The sample will include 60 patients with TRS. All data will be acquired before and after 12 weeks of clozapine treatment. Regional brain glutamate and GABA levels will be estimated using proton magnetic resonance spectroscopy (1H-MRS), and perfusion using pulsed continuous arterial spin labelling (pCASL) in a single MRI scanning session. Severity of schizophrenia symptoms will be assessed, primarily using the positive and negative syndrome scale.

Analysis will determine the associations between changes in brain glutamate, GABA and perfusion levels and symptomatic response to clozapine. In a second analysis we will determine these neuroimaging variables at baseline are predictive of subsequent response, using multivariate pattern recognition analysis will be used to classify the cases according to clinical outcome (response versus non-response).

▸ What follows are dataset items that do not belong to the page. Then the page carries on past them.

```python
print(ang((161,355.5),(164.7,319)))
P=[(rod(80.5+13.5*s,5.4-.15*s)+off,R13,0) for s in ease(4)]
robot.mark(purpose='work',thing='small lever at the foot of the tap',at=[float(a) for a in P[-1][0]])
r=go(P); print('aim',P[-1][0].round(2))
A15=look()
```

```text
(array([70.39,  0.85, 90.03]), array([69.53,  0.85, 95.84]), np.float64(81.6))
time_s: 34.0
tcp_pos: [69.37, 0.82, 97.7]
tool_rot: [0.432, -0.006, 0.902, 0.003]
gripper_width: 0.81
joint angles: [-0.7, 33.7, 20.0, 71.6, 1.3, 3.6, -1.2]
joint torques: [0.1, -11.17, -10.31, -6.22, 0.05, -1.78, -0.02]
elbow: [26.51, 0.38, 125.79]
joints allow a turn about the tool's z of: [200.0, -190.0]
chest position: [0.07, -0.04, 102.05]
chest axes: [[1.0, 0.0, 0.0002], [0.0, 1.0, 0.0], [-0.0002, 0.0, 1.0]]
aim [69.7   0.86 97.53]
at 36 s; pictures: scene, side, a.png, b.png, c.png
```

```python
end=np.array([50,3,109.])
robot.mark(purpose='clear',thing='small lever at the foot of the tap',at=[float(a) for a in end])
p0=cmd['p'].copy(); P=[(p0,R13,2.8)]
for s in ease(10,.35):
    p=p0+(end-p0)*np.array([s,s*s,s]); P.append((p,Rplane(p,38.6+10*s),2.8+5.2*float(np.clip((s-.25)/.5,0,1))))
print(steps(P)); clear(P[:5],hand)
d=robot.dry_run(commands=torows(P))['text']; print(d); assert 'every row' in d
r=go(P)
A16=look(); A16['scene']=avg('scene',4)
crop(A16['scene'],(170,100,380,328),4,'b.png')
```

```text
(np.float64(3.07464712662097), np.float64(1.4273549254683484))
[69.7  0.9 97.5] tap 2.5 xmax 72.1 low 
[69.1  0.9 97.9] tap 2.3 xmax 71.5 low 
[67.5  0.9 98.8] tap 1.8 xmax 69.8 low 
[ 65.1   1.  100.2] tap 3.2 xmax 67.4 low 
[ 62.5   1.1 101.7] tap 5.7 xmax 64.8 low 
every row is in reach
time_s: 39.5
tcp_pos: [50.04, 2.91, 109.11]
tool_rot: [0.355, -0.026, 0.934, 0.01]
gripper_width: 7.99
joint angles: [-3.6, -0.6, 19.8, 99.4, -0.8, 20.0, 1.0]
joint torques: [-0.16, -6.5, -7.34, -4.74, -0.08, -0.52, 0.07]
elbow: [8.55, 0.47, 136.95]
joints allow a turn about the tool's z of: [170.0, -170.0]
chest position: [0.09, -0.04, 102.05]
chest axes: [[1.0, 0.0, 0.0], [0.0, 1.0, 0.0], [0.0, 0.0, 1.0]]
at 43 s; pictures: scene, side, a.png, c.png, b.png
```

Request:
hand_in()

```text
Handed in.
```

This research will aid the development of new (non-dopamiergic) antipsychotics, and biomarkers to predict response to clozapine or stratify patients in clinical trials of new drugs.

The potential beneficiaries from this work are as follows:
1) PATIENT AND CARERS
The ultimate aim of this research is to improve treatment for people with schizophrenia. We hope to do this in several ways.
First, by providing information for the rational development of new drugs to treat schizophrenia. This project specifically addresses a patient population who do not respond well to the currently available medications, and aims to find new targets for novel approaches.
Second, this research will determine whether MRI scans can predict in advance whether or not a particular patient will respond to clozapine. This means that patients who will do well on clozapine could be given it earlier, while side effects could be avoided in those unlikely to benefit. This would ultimately improve the health of this patient group. Furthermore if the approach is successful, it could be applied to other medications or other mental health disorders.
Third, if the MRI scans provide biomarkers of treatment response, this could be used to stratify patients in clinical trials which would expedite drug development for this group.
Achieving these aims will require engagement with the pharmaceutical industry and academic community.
2) ACADEMIC RESEARCH COMMUNITY
The ways in which the academic community will benefit from this research are included in the section 'Academic Beneficiaries'
3) INDUSTRY
As described above, it is hoped that this research will lead to new targets for drug development and biomarkers to stratify patients in clinical trials. New drug development in schizophrenia is currently a key focus for industry.
4) CLINICIANS
If information from MRI scans can be used to help predict response, this would aid clinical decision making in a difficult area. The decision to put a patient on clozapine is not easy, as clozapine may not work and is potentially associated with lethal adverse effects, thus requiring regular monitoring and resources. For this reason trials of clozapine are often delayed, and suboptimal treatment strategies employed meantime. If the availability of such a test could increase confidence that clozapine would be effective, this would help decision making and clinicians would be encouraged to try clozapine earlier. Likewise, if tests show clozapine was unlikely to be helpful in a particular patient, this would provide a rational basis for trying other options first.
6) GENERAL PUBLIC
This research addresses management of treatment resistant schizophrenia. These are among the most unwell of mental health patients, who require high health and social care resources, are over-represented in forensic psychiatry settings and who seldom return to work. Improving the health of this patient group will therefore have positive societal and socioeconomic effects.